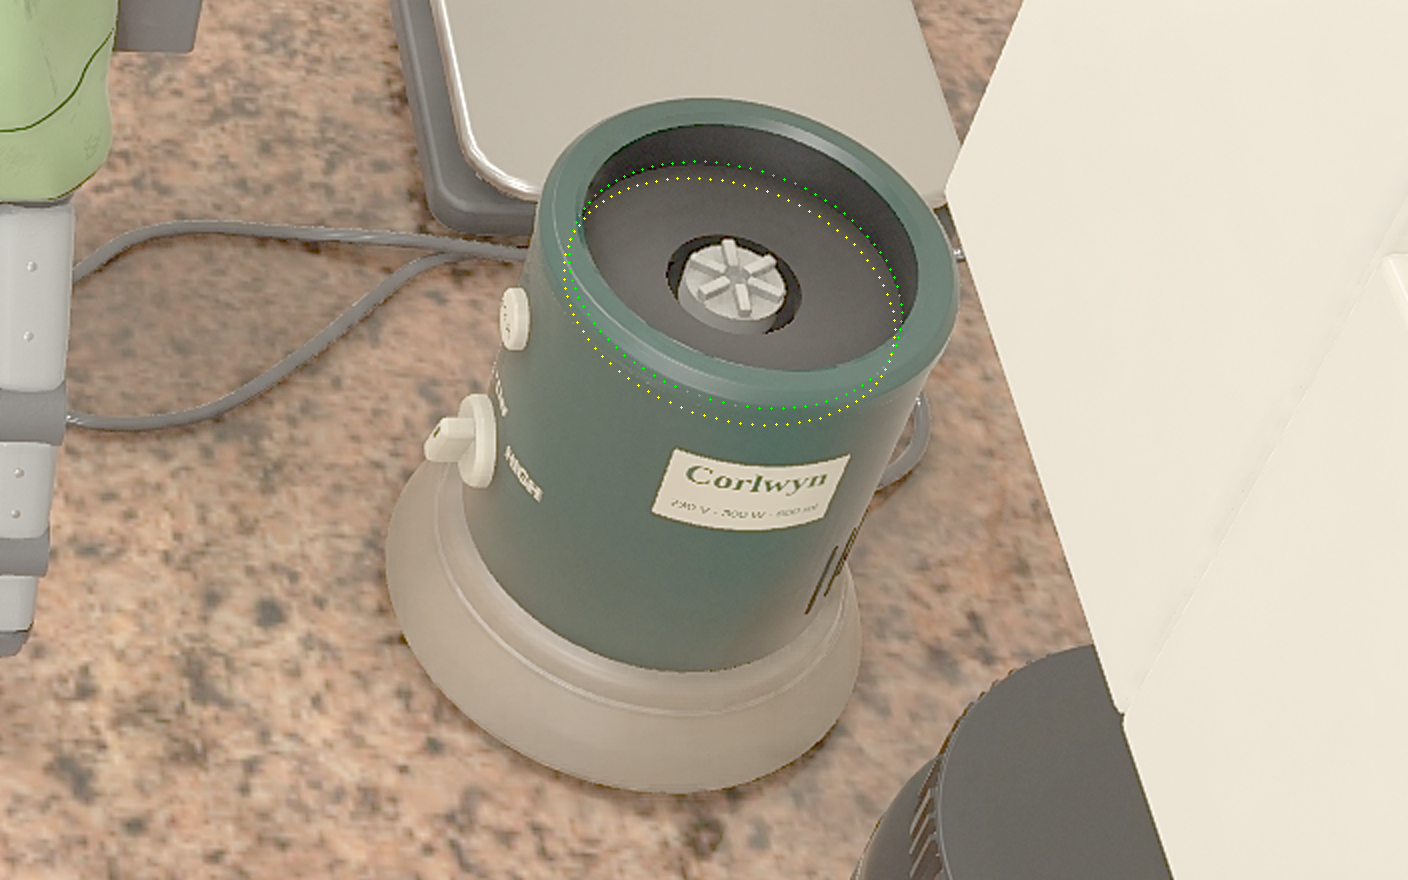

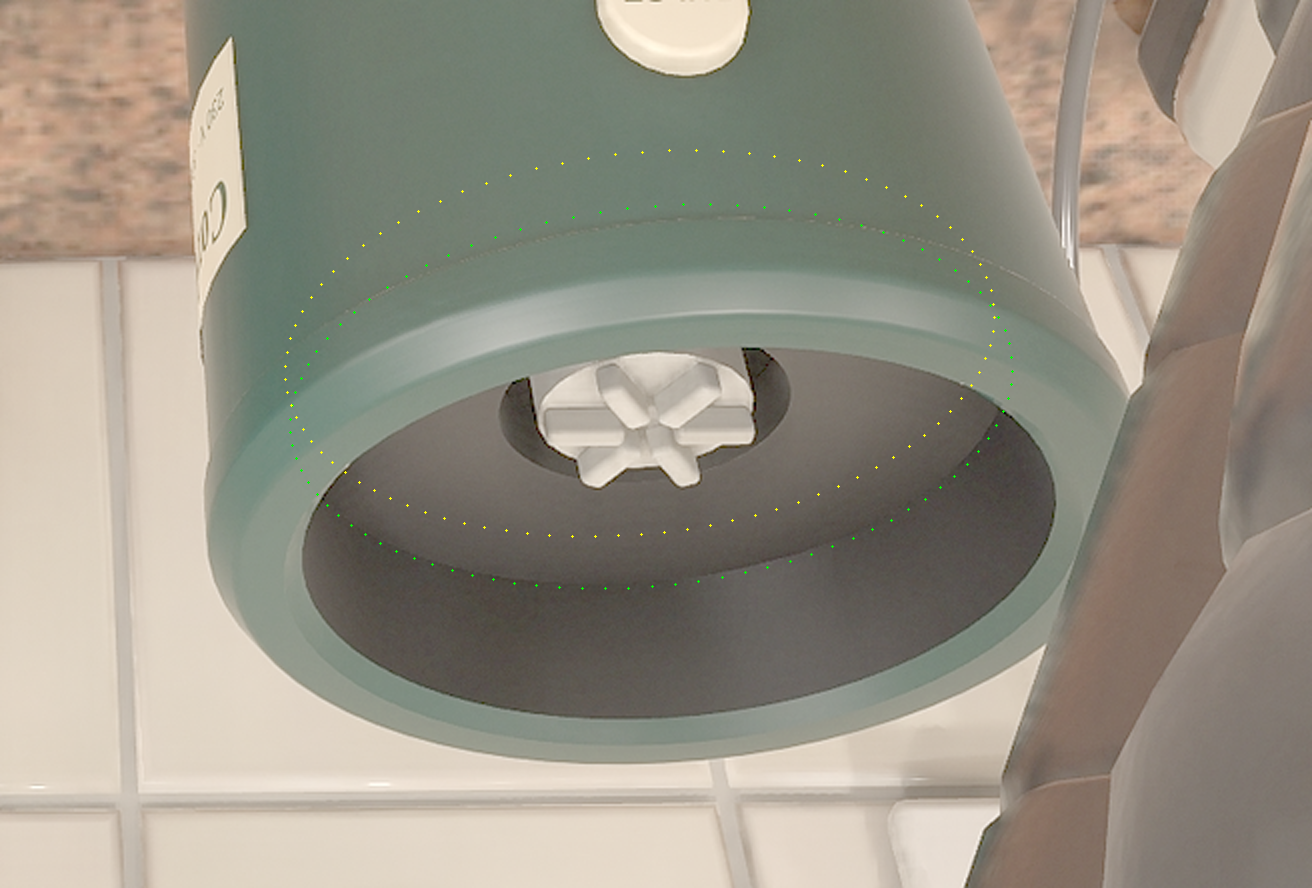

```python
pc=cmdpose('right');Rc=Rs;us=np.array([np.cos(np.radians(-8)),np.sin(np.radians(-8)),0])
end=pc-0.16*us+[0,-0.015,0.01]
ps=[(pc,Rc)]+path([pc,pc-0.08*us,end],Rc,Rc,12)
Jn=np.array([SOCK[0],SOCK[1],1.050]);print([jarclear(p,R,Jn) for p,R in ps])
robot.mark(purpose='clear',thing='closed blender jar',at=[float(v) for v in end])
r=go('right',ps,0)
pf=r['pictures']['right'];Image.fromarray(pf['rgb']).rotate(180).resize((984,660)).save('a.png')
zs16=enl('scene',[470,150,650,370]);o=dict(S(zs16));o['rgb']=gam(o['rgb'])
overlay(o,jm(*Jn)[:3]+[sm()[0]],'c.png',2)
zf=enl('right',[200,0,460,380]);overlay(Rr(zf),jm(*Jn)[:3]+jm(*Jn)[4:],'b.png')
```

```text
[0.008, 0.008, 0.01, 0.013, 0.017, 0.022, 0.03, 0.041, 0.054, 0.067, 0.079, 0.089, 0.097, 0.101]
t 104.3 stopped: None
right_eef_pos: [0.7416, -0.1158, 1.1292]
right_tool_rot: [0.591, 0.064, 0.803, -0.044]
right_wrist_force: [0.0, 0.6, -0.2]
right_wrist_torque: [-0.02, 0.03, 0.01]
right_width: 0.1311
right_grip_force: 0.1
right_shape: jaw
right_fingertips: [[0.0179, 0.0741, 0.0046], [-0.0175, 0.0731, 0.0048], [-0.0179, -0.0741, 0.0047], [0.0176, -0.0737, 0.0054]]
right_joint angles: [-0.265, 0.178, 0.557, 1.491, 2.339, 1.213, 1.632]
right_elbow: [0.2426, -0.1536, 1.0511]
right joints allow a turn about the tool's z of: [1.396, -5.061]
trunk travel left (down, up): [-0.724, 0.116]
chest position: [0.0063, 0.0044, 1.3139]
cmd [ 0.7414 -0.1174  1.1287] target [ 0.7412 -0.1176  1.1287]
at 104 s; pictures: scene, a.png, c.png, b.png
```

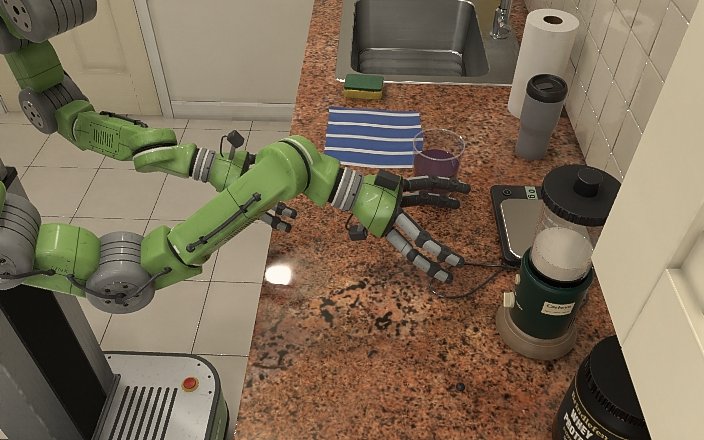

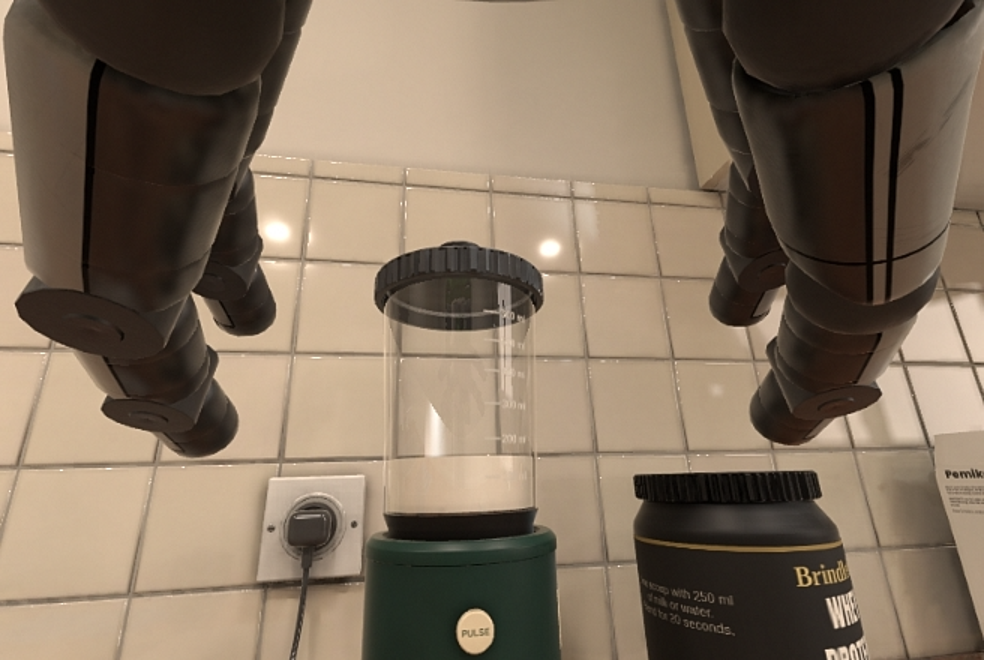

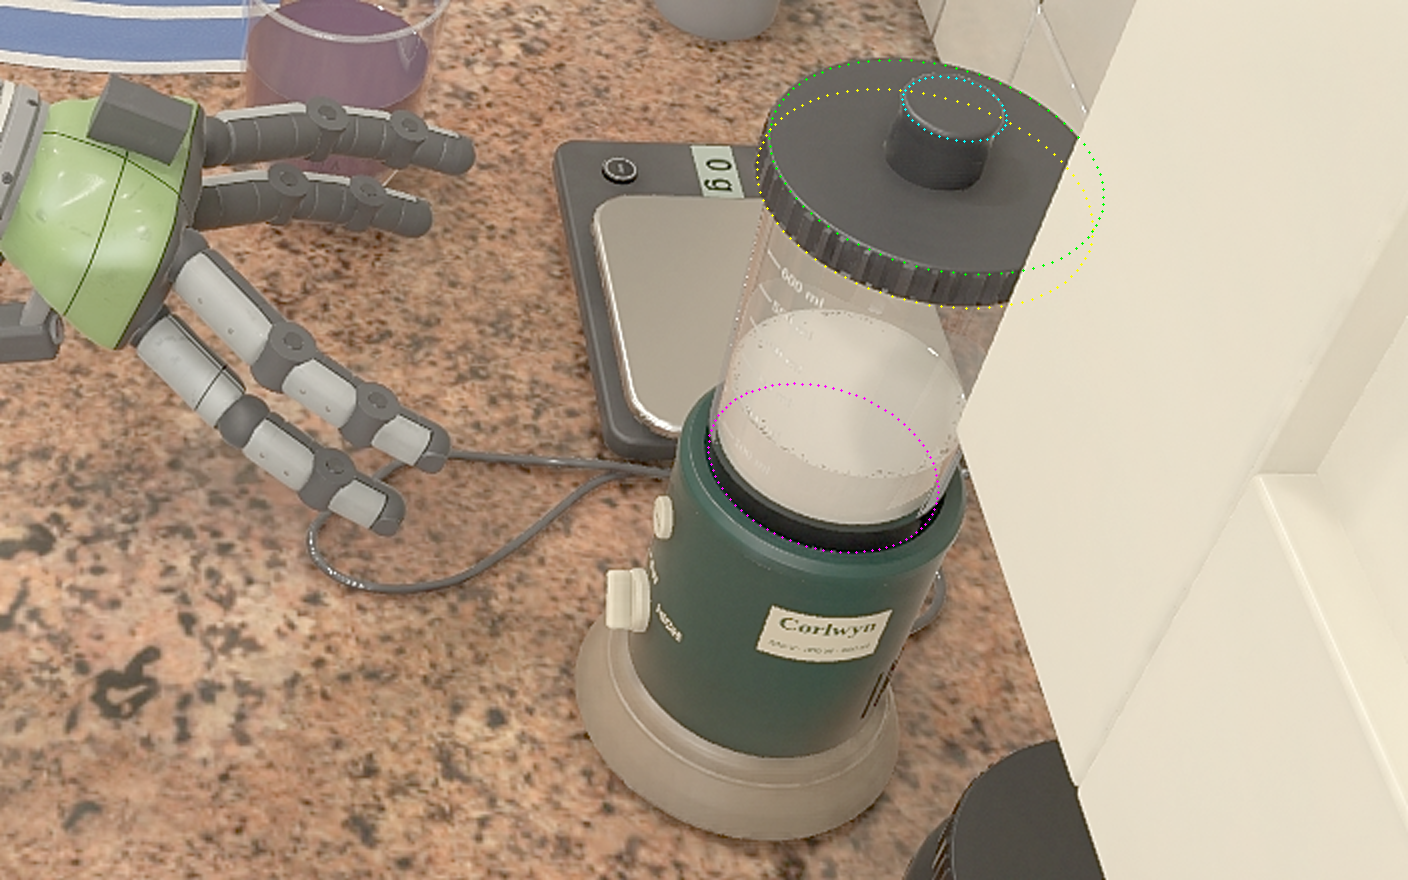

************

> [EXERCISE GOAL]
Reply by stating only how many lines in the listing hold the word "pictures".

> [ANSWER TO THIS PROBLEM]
2